If you just get up every morning, and keep plugging, and have some discipline, and keep learning, and it's amazing how it works out ok.
每日晨起,持之以恒,恪守纪律,勤学不辍——终将发现,世事大抵尚可。 (Si simplemente te levantas cada mañana, sigues esforzándote, mantienes cierta disciplina y sigues aprendiendo, es asombroso cómo todo termina saliendo bien).
—— Charlie Munger
Estas son, quizás, las palabras más sencillas de Munger. No hay grandes narrativas ni fórmulas místicas; solo el resumen honesto de un hombre de noventa y nueve años que reflexiona sobre su vida.
I. Por qué la "perseverancia" pesa más que la "elección de dirección"
El discurso actual sobre el éxito suele afirmar que "la elección es más importante que el esfuerzo". Munger piensa de otro modo.
Su socio, Walter Schloss, invirtió durante cuarenta y nueve años utilizando el método más austero imaginable. No tenía títulos académicos prestigiosos (solo terminó la secundaria), carecía de ventajas de información (solo leía informes financieros públicos), no se reunía con las directivas de las empresas (por temor a ser "engañado por ellas"), no usaba ordenadores (seguía registrando todo a mano hasta 2002) y no realizaba predicciones macroeconómicas.
Él solo hacía una cosa: comprar acciones cuyo precio fuera inferior a su valor contable neto y esperar a que el valor regresara a la media.
En esos cuarenta y nueve años, su tasa de retorno anual compuesta fue del 15,7%, superando varias veces al índice S&P 500.
Munger dijo sobre Schloss en un discurso de 1994:
He just kept turning over rocks. Fifty years of turning over rocks.
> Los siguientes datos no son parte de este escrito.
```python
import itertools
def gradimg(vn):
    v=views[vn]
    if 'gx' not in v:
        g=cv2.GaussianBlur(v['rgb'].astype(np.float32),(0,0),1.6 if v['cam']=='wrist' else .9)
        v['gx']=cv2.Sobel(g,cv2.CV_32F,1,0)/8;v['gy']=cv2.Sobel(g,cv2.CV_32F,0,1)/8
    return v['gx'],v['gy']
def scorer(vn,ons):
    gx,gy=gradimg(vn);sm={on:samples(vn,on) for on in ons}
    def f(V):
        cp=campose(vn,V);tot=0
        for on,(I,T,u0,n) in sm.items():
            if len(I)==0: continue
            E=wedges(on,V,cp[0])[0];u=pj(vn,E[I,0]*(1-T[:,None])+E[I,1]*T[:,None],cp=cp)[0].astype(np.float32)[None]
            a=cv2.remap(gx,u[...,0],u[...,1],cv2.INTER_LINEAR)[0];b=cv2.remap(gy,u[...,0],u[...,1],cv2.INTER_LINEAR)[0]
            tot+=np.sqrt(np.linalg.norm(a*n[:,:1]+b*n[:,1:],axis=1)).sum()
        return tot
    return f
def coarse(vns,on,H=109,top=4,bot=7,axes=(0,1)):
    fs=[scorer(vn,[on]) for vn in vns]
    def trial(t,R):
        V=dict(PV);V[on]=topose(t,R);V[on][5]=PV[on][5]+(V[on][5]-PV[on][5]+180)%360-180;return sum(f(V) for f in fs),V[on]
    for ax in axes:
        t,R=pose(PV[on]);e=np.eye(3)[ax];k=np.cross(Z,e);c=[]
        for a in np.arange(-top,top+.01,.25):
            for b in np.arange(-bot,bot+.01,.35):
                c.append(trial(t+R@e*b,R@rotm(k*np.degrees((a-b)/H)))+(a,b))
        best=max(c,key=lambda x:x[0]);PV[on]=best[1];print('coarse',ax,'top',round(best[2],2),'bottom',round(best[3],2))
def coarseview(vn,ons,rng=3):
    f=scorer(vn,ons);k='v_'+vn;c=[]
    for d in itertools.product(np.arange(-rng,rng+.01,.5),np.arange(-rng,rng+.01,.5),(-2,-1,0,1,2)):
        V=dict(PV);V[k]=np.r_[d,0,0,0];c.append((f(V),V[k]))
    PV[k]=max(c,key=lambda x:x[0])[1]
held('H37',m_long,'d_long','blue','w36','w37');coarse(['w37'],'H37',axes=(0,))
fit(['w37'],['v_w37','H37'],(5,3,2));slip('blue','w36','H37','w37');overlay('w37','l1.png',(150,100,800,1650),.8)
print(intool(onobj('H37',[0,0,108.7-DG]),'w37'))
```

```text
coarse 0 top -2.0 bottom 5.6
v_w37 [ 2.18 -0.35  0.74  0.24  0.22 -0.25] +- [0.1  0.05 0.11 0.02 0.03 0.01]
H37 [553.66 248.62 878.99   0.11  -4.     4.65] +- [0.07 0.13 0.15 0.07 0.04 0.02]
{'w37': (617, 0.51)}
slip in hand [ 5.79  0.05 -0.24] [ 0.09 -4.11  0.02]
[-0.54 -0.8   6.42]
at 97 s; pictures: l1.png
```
彼唯勤勉求索,五十年如一日。 (Simplemente siguió levantando piedras. Cincuenta años levantando piedras).
II. Disciplina: El fundamento fisiológico de la gratificación diferida
Lo que Munger llama "cierta disciplina" (some discipline) no es un rigor militar, sino un autocontrol cotidiano y sostenible.
La economía conductual denomina a esto gratificación diferida. La Teoría de las Perspectivas de Kahneman revela que los seres humanos tienen una aversión innata a la pérdida y una preferencia por las recompensas inmediatas. Los errores comunes en la inversión —comprar caro y vender barato, operar con frecuencia, vender por pánico— nacen de aquí.
La solución de Munger es de una sencillez absoluta:
Sit on your ass.
静坐不动。 (Siéntate sobre tu trasero).
O dicho de forma más directa:
The big money is not in the buying and the selling, but in the waiting.
大利不在买卖之间,而在等待之中. (El gran dinero no está en la compra y la venta, sino en la espera).
Esperar requiere disciplina. La disciplina requiere cognición: uno debe saber por qué es necesario esperar.
III. Aprendizaje continuo: Otra forma del interés compuesto
La idea más subestimada de Munger es que el aprendizaje en sí mismo es una forma de interés compuesto.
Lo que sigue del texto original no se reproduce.